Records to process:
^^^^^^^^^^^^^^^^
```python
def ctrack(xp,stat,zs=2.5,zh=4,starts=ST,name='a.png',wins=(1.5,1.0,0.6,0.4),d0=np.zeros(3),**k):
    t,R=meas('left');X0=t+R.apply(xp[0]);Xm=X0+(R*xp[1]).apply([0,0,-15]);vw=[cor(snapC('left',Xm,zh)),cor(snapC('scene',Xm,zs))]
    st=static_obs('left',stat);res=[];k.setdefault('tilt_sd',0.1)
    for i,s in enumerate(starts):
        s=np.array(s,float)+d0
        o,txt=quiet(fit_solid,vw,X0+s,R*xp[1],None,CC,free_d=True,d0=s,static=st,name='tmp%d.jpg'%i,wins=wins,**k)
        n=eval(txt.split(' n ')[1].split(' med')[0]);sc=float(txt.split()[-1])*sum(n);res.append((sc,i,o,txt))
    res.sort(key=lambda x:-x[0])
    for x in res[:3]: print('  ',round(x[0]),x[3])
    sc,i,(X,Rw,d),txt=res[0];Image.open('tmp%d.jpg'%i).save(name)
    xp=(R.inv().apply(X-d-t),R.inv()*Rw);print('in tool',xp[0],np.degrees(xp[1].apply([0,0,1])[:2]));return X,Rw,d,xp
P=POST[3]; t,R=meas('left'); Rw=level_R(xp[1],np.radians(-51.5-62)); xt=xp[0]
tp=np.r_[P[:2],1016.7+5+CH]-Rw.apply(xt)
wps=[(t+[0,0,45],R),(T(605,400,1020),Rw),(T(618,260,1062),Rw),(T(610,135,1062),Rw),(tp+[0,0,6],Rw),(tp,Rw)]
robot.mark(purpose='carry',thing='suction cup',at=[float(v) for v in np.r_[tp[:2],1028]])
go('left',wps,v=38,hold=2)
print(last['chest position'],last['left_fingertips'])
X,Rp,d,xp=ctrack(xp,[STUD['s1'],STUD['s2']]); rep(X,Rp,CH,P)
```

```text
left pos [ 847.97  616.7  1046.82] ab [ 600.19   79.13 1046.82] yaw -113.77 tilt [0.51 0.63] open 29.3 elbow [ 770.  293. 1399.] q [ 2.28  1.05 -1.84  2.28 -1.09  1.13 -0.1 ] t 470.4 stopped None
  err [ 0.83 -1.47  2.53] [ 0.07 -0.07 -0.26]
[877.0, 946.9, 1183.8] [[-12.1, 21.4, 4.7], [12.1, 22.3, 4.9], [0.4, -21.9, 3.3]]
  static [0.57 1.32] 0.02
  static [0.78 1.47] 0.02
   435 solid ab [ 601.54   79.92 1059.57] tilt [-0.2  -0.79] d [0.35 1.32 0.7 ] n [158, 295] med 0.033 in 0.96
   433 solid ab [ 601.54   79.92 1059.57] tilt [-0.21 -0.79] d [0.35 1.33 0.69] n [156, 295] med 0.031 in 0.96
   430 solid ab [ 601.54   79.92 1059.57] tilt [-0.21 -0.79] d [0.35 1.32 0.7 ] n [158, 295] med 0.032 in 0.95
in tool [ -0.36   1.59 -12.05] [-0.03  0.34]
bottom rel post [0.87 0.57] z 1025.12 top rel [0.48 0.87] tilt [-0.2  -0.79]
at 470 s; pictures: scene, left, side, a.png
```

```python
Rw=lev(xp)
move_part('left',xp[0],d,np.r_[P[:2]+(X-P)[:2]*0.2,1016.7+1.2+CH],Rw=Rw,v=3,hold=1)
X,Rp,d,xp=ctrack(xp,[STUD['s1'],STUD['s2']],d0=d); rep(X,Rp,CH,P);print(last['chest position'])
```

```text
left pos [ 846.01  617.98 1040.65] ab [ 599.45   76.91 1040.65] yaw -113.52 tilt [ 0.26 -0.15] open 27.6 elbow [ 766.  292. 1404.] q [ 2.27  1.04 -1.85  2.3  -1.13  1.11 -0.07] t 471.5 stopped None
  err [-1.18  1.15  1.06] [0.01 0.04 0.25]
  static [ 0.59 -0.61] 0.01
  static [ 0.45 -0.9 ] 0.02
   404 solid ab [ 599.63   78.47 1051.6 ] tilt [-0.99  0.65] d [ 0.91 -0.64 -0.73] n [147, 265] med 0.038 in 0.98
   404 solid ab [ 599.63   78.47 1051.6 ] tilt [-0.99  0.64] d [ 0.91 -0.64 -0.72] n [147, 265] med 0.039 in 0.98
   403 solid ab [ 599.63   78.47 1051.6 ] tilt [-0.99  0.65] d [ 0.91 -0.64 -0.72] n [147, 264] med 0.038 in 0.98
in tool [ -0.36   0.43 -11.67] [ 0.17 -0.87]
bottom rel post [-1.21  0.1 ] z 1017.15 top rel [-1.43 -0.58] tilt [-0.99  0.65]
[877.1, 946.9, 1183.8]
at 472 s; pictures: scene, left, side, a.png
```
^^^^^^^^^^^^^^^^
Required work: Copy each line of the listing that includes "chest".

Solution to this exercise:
print(last['chest position'],last['left_fingertips'])
X,Rp,d,xp=ctrack(xp,[STUD['s1'],STUD['s2']],d0=d); rep(X,Rp,CH,P);print(last['chest position'])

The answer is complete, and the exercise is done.